"I thought you scarcely knew her," Dick caught him up, jealously.

"You are right. I—scarcely know her. But one has intuitions sometimes. I must have had one then. So—she is losing? I heard she had wonderful luck."

"She has had, up till now. Seemed as if she couldn't lose. Christmas night, too! Isn't it a shame?" And Dick was off, hatless, in evening dress without an overcoat. Vanno stood still in front of the Sporting Club for a moment, watching the slim boyish figure go striding up the hill. A liveried porter, seeing the Prince at the foot of the steps, obsequiously opened the door, but Vanno made a sign that he did not wish to enter. As soon as Dick had disappeared, Vanno followed him.

As he went seldom to the Casino, he had not taken a subscription to the newest rooms, or Cercle Privé, where the price of admission is a hundred francs. These rooms are for ardent gamblers who dislike playing in a crowd, and Vanno, who had not felt inclined to play at all, scarcely remembered their existence. Now he bought a ticket, however, and having written his name upon it, followed Carleton at a little distance, to a door at the far end of the trente et quarante rooms. His heart was beating heavily, for in a few minutes he would perhaps know to whom Mary had gone when she left the Hôtel de Paris.


XIX

Even the new rooms were crowded, and preoccupied as he was, it struck Vanno oddly, as it always did strike him anew in the Casino, to hear every one who passed talking of the all-absorbing game. They were obsessed by it, and threw questions to each other, which elsewhere would have meant nothing, or some very different thing; but here no explanations were needed. "Doing any good?" asked a pallid young man with a twitching face, like that of a galvanized corpse, as he met a weary-eyed woman in mourning, whose bare hands glittered with rings. "No," she answered peevishly. "You never saw such tables—all running to intermittences. Nobody can do anything, except the old man who lives on two-one." Then the pair began speaking of Miss Grant, for her name was common property. She was one of the celebrities of the season.
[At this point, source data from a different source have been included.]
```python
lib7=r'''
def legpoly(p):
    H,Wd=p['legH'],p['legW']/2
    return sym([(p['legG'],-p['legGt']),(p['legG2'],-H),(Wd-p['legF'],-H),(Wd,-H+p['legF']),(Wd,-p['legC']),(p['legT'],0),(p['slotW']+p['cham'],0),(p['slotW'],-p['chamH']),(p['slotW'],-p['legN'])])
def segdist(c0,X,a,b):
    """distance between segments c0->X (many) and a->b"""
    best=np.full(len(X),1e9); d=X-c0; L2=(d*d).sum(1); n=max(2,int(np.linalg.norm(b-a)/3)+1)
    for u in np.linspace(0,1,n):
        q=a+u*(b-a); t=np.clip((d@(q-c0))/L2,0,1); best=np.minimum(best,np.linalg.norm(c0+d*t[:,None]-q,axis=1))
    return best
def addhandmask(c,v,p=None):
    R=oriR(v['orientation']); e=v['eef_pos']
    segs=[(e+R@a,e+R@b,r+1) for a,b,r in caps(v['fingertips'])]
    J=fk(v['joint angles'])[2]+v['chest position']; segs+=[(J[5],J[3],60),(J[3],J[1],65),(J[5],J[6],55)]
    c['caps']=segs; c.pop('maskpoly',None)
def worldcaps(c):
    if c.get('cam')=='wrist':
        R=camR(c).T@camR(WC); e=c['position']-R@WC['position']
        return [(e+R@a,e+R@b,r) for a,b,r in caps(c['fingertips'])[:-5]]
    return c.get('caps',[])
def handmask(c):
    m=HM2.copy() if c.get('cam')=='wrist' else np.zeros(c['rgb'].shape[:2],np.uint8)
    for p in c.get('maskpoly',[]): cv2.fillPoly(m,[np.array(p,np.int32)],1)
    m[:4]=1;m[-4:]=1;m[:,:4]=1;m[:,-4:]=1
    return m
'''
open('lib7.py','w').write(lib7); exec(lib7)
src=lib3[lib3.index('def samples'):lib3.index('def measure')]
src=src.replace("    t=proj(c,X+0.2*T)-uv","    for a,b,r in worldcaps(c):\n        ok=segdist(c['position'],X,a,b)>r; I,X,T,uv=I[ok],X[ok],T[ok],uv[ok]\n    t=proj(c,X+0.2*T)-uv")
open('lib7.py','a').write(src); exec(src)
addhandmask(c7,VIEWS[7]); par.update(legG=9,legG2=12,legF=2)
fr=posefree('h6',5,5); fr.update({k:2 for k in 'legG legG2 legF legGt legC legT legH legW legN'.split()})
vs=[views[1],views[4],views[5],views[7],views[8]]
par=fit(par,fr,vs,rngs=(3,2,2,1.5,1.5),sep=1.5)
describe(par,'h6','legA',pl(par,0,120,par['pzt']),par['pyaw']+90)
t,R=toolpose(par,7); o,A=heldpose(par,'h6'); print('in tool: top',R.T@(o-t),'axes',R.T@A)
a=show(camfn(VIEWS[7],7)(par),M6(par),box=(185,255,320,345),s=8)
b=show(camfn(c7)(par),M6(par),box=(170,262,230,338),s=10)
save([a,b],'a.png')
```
Vanno went on, pausing at each table in the immense Empire room, whose pale green walls glittered with Buonaparte's golden bees; and everywhere he heard the same questions: "How are you doing? Tables treating you well?" Or, "Have you seen Miss Grant? She's simply throwing away money to-night. I'm afraid her luck's out."
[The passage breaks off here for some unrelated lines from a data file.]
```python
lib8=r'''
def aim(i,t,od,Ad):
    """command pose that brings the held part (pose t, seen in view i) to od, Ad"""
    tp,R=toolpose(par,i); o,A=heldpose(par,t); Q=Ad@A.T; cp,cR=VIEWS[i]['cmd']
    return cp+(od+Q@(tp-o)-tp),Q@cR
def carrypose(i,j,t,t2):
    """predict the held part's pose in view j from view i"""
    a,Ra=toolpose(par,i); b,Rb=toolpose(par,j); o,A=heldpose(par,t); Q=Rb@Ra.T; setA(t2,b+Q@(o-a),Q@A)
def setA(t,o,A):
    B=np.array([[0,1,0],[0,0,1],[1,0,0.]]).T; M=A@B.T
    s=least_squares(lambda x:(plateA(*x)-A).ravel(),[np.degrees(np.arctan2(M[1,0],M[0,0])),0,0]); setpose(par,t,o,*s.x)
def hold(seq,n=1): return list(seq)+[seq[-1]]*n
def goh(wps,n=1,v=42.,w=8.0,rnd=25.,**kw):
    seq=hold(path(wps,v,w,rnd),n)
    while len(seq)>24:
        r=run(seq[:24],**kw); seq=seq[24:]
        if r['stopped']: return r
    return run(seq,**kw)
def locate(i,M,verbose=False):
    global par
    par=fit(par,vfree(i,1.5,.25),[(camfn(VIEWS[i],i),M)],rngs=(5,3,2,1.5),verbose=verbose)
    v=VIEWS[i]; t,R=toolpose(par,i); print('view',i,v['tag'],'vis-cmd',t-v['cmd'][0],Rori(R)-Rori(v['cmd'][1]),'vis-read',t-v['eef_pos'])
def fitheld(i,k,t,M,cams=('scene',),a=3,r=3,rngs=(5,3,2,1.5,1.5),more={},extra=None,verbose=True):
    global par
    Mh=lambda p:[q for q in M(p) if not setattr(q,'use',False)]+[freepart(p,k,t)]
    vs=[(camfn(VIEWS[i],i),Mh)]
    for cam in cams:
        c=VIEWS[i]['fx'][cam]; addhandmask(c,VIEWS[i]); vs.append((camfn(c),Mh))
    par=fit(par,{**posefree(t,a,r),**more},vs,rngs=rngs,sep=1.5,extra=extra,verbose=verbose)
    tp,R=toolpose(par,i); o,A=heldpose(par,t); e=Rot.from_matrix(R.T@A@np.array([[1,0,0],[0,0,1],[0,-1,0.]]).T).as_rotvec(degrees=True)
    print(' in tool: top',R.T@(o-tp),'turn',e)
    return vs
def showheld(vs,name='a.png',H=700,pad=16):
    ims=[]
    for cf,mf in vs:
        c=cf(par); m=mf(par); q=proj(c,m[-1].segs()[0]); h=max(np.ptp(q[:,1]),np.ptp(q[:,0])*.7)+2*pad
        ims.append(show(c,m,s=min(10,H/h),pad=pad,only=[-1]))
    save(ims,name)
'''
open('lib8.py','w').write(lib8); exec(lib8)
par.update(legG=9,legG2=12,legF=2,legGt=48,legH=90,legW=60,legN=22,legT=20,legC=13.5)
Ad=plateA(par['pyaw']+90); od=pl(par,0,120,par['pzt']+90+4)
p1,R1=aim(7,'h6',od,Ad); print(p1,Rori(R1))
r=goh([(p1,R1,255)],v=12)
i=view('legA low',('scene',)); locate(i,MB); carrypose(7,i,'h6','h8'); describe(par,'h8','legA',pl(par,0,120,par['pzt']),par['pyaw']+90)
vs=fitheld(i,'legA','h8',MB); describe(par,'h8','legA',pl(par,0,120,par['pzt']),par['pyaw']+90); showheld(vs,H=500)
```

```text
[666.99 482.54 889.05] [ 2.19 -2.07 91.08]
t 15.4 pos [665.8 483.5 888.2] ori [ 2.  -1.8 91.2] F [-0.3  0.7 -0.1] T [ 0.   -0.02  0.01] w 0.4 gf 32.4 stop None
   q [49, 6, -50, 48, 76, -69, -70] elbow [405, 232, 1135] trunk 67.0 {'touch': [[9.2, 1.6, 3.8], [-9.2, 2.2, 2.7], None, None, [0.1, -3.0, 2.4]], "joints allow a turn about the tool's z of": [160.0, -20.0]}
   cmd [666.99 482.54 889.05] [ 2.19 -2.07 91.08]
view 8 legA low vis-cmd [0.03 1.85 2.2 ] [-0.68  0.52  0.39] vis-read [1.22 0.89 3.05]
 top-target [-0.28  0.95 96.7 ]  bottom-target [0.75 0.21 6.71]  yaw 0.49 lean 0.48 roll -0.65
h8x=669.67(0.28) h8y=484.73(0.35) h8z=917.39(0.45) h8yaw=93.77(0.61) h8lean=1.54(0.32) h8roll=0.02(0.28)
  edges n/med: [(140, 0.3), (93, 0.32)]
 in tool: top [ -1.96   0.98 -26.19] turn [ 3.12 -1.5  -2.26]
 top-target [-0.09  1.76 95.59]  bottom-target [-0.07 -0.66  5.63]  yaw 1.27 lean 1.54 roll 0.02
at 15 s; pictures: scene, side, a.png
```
There was something ominous and fatal in these words, repeated again and again, with variations. "Poor Miss Grant! Her luck is out." All these gamblers discussing her affairs, commenting, criticising, bewailing the end of her long run of luck. The idea came to Vanno that it was like a chanting chorus in a Greek tragedy; but he thrust the thought out of his mind with violence. He could not bear to associate Mary with tragedy. She was not made for a life and a place like this, where pain and passion and heartburning lie in sharp contrast of shadow side by side with sunshine and flowers. Vanno would have liked to spirit her away out of this garden of painted lilies, to a sweet, old-fashioned garden where pure white Madonna lilies lined the quiet paths. If only she had listened to him last night, how different might have been her Christmas day and his!

Presently he saw Dick Carleton, standing on the outer edge of a crowd which had collected round one of the tables farthest from the entrance. He was peering over people's heads, frowning, his hands deep in his pockets. Then Vanno knew that he need look no farther for Mary.